The impact of stellar metallicity on rotation and activity evolution in the Kepler field using gyro-kinematic ages

Author:

See Victor1ORCID,Lu Yuxi (Lucy)23ORCID,Amard Louis4ORCID,Roquette Julia5ORCID

Affiliation:

1. European Space Agency (ESA), European Space Research and Technology Centre (ESTEC) , Keplerlaan 1, 2201 AZ Noordwijk , The Netherlands

2. Department of Astronomy, Columbia University , 550 West 120th Street, New York, NY 10025 , USA

3. American Museum of Natural History, Central Park West , Manhattan, NY 10024 , USA

4. Département d’Astrophysique/AIM, CEA/IRFU, CNRS/INSU, Univ. Paris-Saclay & Univ. de Paris , 91191 Gif-sur-Yvette , France

5. Département d’Astronomie, Université de Genève , Chemin Pegasi 51, 1290 Versoix , Switzerland

Abstract

ABSTRACT In recent years, there has been a push to understand how chemical composition affects the magnetic activity levels of main sequence low-mass stars. Results indicate that more metal-rich stars are more magnetically active for a given stellar mass and rotation period. This metallicity dependence has implications for how the rotation periods and activity levels of low-mass stars evolve over their lifetimes.
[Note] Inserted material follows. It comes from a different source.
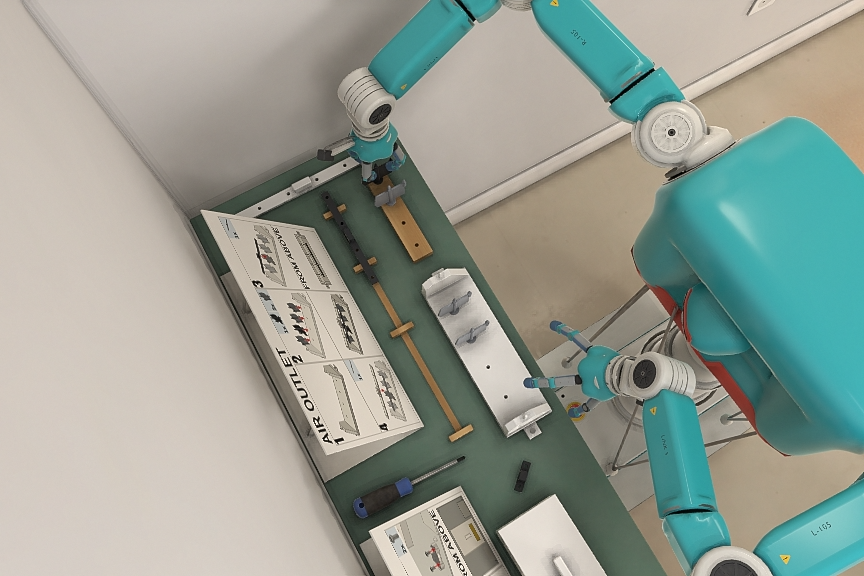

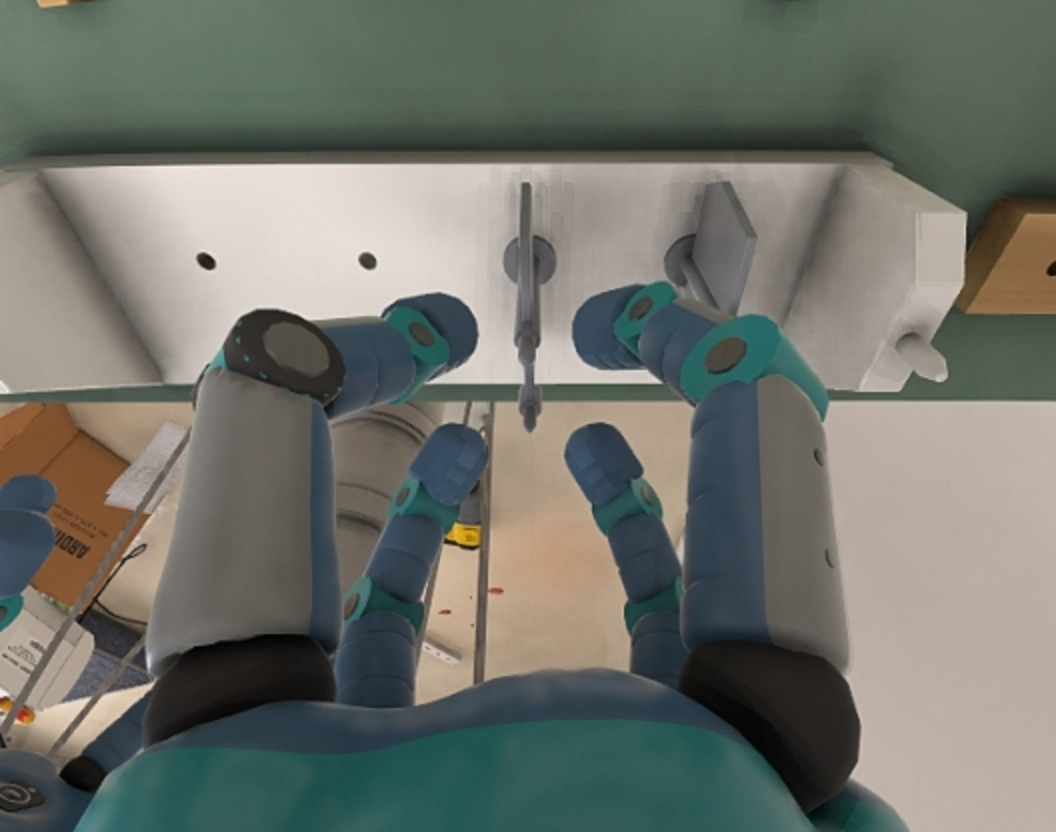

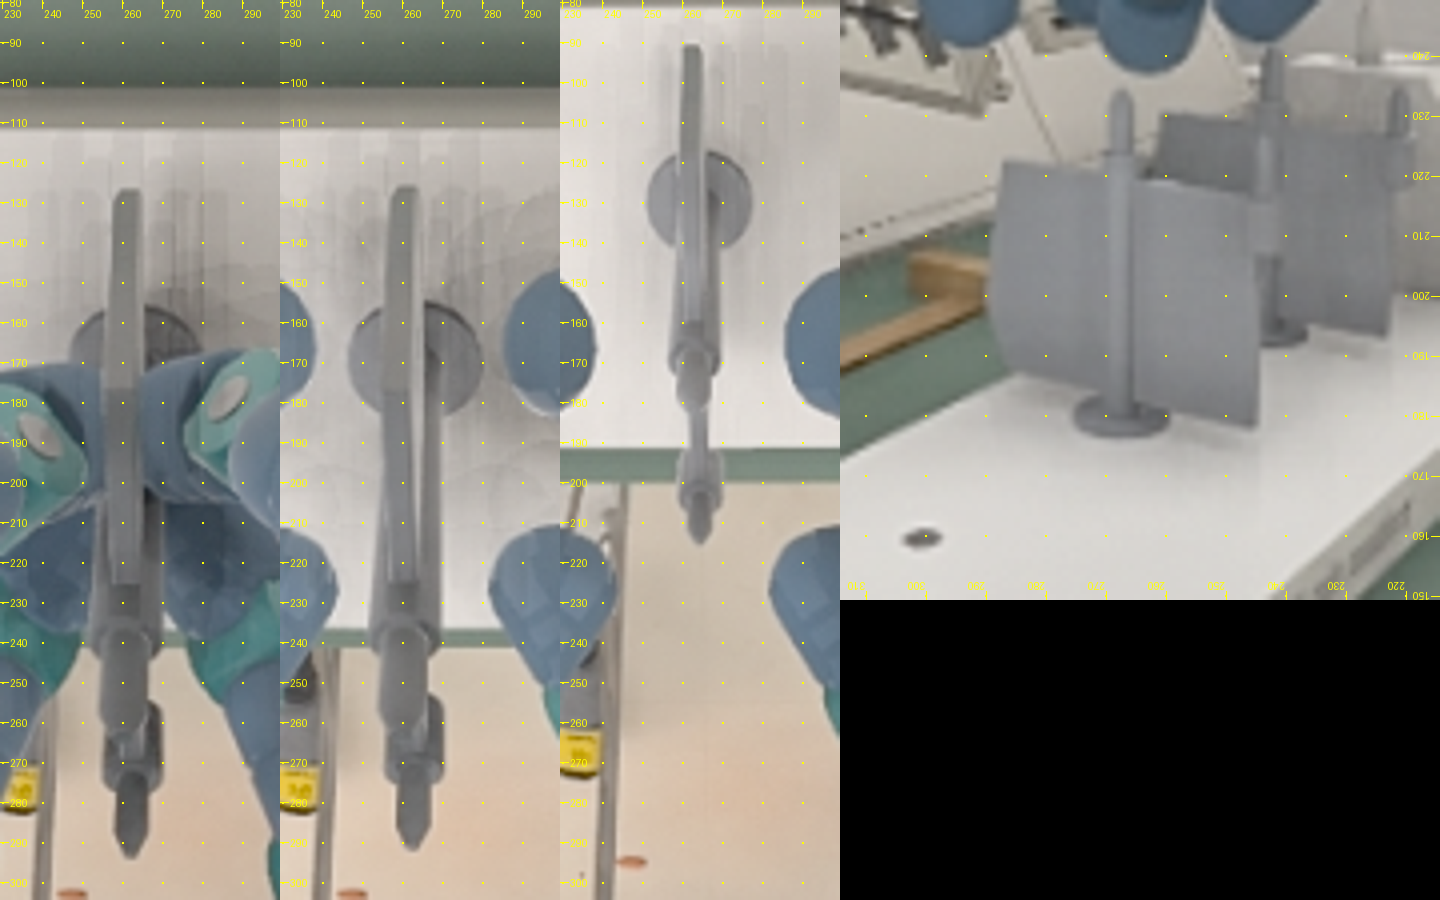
Numerical modelling suggests that at late ages more metal-rich stars should be rotating more slowly and be more magnetically active. In this work, we study the rotation and activity evolution of low-mass stars using a sample of Kepler field stars. We use the gyro-kinematic age dating technique to estimate ages for our sample and use the photometric activity index as our proxy for magnetic activity. We find clear evidence that, at late ages, more metal-rich stars have spun down to slower rotation in agreement with the theoretical modelling. However, further investigation is required to definitively determine whether the magnetic activity evolution occurs in a metallicity dependent way.

Funder

European Commission

Publisher

Oxford University Press (OUP)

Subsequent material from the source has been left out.